Born Ferdinand Lewis Alcindor Jr., Kareem Abdul-Jabbar was born in Harlem, New York on April 16th, 1947. Kareem Abdul-Jabbar started dominating basketball while only in high school, leading Power Memorial Academy’s team to three consecutive New York City Catholic championships with a 71-game winning streak and only losing 2 games total, earning him the nickname “The Tower from Power” and set the New York City high school points record with 2,067 total points. The team also won two national high school boys basketball championships with Abdul-Jabbar.

Rather than trying to play overseas or with the Harlem Globetrotters, Kareem Abdul-Jabbar opted to go through college to push on to the NBA. This decision led to him becoming the most sought-after prospect since Wilt Chamberlain, even schools that were still segregated were willing to change that if it meant recruiting Abdul-Jabbar. Ultimately, he chose to attend UCLA, where he led his freshman team to an undefeated 21-0 season.

The rest of his college career was no different, making varsity his sophomore year breaking the UCLA single-game point record during his first game with 56 points, and leading the team to an 88-win 2-loss three-year record. The only two losses were when Abdul-Jabbar had an eye injury and when USC played an arguably shameful “stall game” due to the shot clock not being used at that point in time, limiting Kareem to 10 points total.

Kareem Abdul-Jabbar earned numerous accolades in college alone.
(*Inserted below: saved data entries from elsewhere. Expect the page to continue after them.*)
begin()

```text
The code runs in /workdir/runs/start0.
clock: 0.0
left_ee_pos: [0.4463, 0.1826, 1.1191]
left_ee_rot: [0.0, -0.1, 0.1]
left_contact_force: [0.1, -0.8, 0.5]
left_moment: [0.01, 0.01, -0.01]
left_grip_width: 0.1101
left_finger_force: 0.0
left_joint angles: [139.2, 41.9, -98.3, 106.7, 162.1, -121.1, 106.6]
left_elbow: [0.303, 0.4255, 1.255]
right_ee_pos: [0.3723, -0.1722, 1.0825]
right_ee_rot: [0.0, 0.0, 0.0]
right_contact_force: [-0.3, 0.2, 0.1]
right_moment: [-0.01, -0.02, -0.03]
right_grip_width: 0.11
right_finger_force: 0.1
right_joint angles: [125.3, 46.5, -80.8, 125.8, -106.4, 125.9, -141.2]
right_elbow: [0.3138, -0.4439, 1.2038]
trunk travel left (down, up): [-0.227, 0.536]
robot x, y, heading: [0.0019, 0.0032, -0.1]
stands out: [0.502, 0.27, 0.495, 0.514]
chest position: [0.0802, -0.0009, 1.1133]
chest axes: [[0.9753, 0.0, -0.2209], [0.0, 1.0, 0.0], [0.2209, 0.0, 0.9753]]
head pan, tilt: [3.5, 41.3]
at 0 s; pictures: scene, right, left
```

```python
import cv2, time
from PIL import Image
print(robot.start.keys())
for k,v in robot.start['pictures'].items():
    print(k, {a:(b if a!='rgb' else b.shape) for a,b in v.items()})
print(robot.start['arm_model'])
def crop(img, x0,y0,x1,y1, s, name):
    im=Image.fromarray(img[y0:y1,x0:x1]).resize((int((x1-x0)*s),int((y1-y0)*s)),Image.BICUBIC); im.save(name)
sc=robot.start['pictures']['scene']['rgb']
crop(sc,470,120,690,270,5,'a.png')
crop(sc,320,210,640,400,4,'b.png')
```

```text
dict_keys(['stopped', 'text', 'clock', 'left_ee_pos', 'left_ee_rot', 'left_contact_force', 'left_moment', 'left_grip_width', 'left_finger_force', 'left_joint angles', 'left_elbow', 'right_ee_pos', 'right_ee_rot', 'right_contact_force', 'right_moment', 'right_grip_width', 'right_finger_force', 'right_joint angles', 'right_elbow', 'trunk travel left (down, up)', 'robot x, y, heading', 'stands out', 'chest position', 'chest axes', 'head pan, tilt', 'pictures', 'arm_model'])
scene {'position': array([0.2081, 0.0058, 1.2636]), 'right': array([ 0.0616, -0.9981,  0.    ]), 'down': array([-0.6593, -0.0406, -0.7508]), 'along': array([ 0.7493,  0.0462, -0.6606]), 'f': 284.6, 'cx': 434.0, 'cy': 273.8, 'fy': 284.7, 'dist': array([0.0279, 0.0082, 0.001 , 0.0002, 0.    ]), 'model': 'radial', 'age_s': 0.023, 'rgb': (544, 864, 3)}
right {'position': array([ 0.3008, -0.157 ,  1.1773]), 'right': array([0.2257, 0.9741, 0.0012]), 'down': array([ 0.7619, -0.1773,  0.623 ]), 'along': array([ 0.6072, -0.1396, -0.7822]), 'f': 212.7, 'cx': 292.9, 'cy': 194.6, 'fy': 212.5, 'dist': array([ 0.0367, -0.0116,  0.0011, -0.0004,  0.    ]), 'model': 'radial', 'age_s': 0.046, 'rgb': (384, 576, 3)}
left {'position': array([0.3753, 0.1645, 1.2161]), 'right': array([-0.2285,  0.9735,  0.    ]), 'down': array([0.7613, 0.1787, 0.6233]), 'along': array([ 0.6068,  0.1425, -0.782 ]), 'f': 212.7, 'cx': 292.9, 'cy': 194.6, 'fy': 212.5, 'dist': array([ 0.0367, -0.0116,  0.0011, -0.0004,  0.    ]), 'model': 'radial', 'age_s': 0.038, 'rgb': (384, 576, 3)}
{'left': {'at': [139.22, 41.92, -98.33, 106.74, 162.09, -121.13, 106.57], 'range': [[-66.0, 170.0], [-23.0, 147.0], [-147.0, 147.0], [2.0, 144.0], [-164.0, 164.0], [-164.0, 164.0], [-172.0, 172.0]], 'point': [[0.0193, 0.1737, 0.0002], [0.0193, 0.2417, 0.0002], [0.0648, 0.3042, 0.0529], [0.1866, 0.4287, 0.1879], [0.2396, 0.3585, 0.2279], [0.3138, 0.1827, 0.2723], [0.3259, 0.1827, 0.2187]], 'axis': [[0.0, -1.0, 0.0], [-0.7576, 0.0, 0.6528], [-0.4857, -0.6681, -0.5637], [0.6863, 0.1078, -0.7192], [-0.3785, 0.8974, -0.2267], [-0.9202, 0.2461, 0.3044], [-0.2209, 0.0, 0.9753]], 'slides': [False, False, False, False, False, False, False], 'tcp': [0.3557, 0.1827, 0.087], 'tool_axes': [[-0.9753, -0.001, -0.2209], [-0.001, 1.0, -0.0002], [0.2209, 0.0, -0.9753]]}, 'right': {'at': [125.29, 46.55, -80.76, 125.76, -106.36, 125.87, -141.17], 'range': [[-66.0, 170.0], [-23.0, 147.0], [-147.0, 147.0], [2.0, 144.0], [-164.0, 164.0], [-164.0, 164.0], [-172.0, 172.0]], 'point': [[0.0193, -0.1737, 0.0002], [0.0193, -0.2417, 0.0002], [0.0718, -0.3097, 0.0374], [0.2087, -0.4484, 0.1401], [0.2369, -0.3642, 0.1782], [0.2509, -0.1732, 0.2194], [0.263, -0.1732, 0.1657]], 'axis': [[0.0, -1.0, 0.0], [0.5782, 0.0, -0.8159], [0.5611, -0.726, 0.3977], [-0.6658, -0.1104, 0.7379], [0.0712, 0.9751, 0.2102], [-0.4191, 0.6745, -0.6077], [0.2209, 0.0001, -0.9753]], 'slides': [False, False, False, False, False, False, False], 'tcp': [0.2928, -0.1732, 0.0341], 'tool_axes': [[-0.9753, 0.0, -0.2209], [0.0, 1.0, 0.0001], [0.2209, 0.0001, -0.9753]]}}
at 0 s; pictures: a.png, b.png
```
He was a three-time national player of the year, three-time unanimous first-team All-American, three-time Most Outstanding Player in the NCAA Tournament, three-time Helms Foundation Player of the Year, and first-ever Naismith College Player of the Year. He led the UCLA Bruins to an unprecedented three consecutive NCAA championships which kickstarted a seven-year total streak for UCLA.

Fresh out of college in 1969, Kareem Abdul-Jabbar once again had the opportunity to join the Harlem Globetrotters, this time to the tune of $1 million, but stayed steady on his path to the NBA, getting drafted first overall by the Milwaukee Bucks and first overall in the ABA draft by the New York Nets, ultimately choosing the Bucks. In his rookie season, he helped lead the Bucks to second place in their division, finishing the year with 28.8 points per game and 14.5 rebounds per game, second and third in the league respectively, earning him NBA Rookie of the Year.

The following year, Kareem Abdul-Jabbar and the Bucks finished with the best record in the league and swept the Baltimore Bullets in the NBA Finals. Abdul-Jabbar was awarded his first NBA MVP awards and the Finals MVP award for his performance, which included leading the league in scoring with 31.7 points per game and a league-leading 2,596 points. His dominance in Milwaukee would continue through the end of the 1974-1975 season, netting another two league MVP awards and leading the league in various stats each year.

In the 1975-1976 season, Kareem Abdul-Jabbar was traded to the Los Angeles Lakers. That year he dominated the league, leading in rebounds with 16.9 per game, 4.12 blocked shots per game, and 3,379 total minutes played and earning his fourth MVP award despite the team finishing with 40 wins and 42 losses. The following year, the Lakers were projected to have a similarly poor year, however, with Abdul-Jabbar’s help that earned his fifth league MVP award, they had the best record in the NBA heading into the playoffs, where they lost in the Western Conference semifinals to Portland.

Despite a broken hand that had Kareem Abdul-Jabbar sitting the first 20 games in the 1977-1978 season and most likely costing him a selection for the All-Star game, the first and only time in his 20-year career, he still put up a strong performance the rest of the season. He also had a strong performance the next two seasons, but it still wasn’t enough to earn him a championship ring with the Lakers.

That changed after the Lakers drafted Magic Johnson in the 1979 NBA draft, giving birth to the Lakers’ Showtime dynasty. That same year Kareem Abdul-Jabbar earned his sixth and final league MVP award and helped lead the Lakers to a championship victory. Abdul-Jabbar got his second ring with the Lakers in 1982, followed by a chance for a third, his fourth overall in 1983 when they fell short to the 76ers.

During the 1984-1985 season, Kareem Abdul-Jabbar broke Wilt Chamberlain’s record for most career points in the NBA, eventually reaching 38,387 by the end of his career, a record held until LeBron James broke the record during the 2022-2023 season. That same year Abdul-Jabbar won his second Finals MVP award, averaging 30.2 points, 11.3 rebounds, 6.5 assists, and 2 blocks throughout the finals.

During his last three seasons, Kareem Abdul-Jabbar and the Lakers made it to the finals all three years, winning back-to-back in 1987 and 1988 before falling short in 1989. He announced his intentions to retire after the 1988-1989 season, leading to his “retirement tour” that included numerous standing ovations and gifts that ranged from a “Captain Skyhook” yacht to a Persian rug.

Kareem Abdul-Jabbar expressed interest in coaching starting in 1995, eventually working as an assistant for the Clippers and SuperSonics, as well as a scout for the Knicks before becoming a special assistant coach for the Lakers from 2005 to 2011. He eventually retired from coaching in 2013.